Optimization Course of Titanium Nitride Nanofiller Loading in High-Density Polyethylene: Interpretation of Reinforcement Effects and Performance in Material Extrusion 3D Printing

Polymers (Basel). 2024 Jun 14;16(12):1702. doi: 10.3390/polym16121702.

Abstract

In this study, titanium nitride (TiN) was selected as an additive to a high-density polyethylene (HDPE) matrix material, and four different nanocomposites were created with TiN loadings of 2.0-8.0 wt. % and a 2 wt. % increase step between them. The mixtures were made, followed by the fabrication of the respective filaments (through a thermomechanical extrusion process) and 3D-printed specimens (using the material extrusion (MEX) technique). The manufactured specimens were subjected to mechanical, thermal, rheological, structural, and morphological testing.
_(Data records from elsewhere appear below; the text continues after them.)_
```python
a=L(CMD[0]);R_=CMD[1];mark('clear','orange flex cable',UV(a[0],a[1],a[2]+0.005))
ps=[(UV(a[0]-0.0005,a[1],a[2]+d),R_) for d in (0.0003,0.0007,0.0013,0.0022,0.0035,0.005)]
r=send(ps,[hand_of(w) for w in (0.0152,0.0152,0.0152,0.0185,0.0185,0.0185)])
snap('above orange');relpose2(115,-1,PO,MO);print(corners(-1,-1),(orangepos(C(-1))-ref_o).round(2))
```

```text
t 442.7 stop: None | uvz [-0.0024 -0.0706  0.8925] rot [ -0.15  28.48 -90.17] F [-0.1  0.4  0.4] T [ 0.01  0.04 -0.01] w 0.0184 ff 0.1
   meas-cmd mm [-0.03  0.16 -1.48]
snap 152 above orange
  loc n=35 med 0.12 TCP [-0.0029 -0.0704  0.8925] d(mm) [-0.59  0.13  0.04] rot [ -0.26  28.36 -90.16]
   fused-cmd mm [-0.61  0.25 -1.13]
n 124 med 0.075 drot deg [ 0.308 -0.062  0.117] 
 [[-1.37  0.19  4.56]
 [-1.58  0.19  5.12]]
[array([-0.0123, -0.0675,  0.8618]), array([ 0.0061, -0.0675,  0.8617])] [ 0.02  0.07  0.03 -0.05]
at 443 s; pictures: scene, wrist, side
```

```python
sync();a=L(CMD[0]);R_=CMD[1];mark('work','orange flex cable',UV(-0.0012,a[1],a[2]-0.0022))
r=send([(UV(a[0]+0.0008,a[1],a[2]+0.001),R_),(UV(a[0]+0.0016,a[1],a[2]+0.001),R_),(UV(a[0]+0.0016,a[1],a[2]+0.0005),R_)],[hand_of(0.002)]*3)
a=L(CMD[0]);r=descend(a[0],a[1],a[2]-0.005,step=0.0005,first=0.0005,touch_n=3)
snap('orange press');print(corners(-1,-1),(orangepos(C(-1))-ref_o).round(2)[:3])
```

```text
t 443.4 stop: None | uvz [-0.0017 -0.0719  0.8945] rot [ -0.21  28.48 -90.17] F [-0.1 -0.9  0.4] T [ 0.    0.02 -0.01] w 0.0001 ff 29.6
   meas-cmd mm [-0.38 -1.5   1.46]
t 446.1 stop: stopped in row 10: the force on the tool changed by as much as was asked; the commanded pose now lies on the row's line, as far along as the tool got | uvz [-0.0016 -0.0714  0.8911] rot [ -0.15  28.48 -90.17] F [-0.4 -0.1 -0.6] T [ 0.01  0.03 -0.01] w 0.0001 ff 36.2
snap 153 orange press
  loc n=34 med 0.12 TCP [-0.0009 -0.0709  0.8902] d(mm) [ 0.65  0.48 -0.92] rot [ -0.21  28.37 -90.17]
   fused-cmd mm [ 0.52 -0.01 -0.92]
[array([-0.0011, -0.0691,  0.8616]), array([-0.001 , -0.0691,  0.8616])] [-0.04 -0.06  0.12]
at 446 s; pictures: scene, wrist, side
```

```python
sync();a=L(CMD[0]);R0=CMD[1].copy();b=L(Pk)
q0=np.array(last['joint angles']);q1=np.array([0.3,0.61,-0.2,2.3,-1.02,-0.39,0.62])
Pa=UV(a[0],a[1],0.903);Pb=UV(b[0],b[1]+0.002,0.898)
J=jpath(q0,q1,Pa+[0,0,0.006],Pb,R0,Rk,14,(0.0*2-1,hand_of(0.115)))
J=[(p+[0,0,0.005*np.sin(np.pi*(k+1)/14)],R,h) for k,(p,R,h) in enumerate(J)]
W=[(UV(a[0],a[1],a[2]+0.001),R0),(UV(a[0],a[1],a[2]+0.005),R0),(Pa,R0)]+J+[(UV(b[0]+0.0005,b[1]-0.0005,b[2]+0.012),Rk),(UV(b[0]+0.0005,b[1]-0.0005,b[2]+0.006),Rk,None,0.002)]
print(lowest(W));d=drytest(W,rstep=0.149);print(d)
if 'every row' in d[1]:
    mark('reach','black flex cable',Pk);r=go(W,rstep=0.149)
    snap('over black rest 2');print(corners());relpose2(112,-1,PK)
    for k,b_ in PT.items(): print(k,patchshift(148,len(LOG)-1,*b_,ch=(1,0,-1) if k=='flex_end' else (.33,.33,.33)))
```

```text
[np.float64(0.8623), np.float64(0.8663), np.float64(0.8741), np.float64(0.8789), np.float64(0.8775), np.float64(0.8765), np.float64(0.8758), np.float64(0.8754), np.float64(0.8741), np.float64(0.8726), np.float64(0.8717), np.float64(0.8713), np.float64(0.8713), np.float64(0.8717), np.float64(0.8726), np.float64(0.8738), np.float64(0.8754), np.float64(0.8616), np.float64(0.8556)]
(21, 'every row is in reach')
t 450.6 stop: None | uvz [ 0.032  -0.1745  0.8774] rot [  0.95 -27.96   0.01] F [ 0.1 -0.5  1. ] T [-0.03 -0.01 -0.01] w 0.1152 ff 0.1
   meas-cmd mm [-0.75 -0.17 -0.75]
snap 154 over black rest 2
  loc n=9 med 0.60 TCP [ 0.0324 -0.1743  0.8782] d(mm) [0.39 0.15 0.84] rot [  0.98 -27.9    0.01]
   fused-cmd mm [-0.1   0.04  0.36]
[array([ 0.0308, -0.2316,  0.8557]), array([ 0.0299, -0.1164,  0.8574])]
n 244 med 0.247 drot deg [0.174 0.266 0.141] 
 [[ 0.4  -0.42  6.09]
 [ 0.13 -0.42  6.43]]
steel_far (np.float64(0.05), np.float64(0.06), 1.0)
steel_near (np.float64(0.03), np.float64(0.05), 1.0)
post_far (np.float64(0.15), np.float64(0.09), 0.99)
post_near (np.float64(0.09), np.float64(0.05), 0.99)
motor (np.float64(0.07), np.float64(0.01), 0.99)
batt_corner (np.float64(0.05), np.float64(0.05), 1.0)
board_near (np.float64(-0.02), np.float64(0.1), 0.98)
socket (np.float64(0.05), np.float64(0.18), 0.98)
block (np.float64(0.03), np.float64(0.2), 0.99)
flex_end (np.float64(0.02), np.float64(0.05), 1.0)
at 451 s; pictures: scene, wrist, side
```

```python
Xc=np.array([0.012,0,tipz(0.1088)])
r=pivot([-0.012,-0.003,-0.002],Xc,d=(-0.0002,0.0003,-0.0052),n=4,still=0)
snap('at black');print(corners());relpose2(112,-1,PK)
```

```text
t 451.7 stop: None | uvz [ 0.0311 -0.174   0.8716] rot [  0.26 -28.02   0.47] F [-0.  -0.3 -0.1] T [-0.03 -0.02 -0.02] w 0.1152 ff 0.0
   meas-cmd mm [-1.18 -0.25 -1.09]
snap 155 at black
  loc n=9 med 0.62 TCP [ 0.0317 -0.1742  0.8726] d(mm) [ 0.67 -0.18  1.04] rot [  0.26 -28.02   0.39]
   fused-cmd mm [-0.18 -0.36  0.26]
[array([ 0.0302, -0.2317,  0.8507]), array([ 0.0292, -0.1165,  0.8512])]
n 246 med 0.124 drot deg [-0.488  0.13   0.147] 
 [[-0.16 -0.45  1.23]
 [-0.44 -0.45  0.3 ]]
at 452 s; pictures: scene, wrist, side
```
Their results were compared with those obtained after conducting the same assessments on unfilled HDPE samples, which were used as the control samples. The mechanical response of the samples improved when correlated with that of the unfilled HDPE. The tensile strength improved by 24.3%, and the flexural strength improved by 26.5% (composite with 6.0 wt. % TiN content). The dimensional deviation and porosity of the samples were assessed with micro-computed tomography and indicated great results for porosity improvement, achieved with 6.0 wt. % TiN content in the composite. TiN has proven to be an effective filler for HDPE polymers, enabling the manufacture of parts with improved mechanical properties and quality.

Keywords: high-density polyethylene (HDPE); material extrusion (MEX); mechanical testing; nanocomposites; three-dimensional printing (3D-P); titanium nitride (TiN).

Grants and funding

This study did not receive external funding.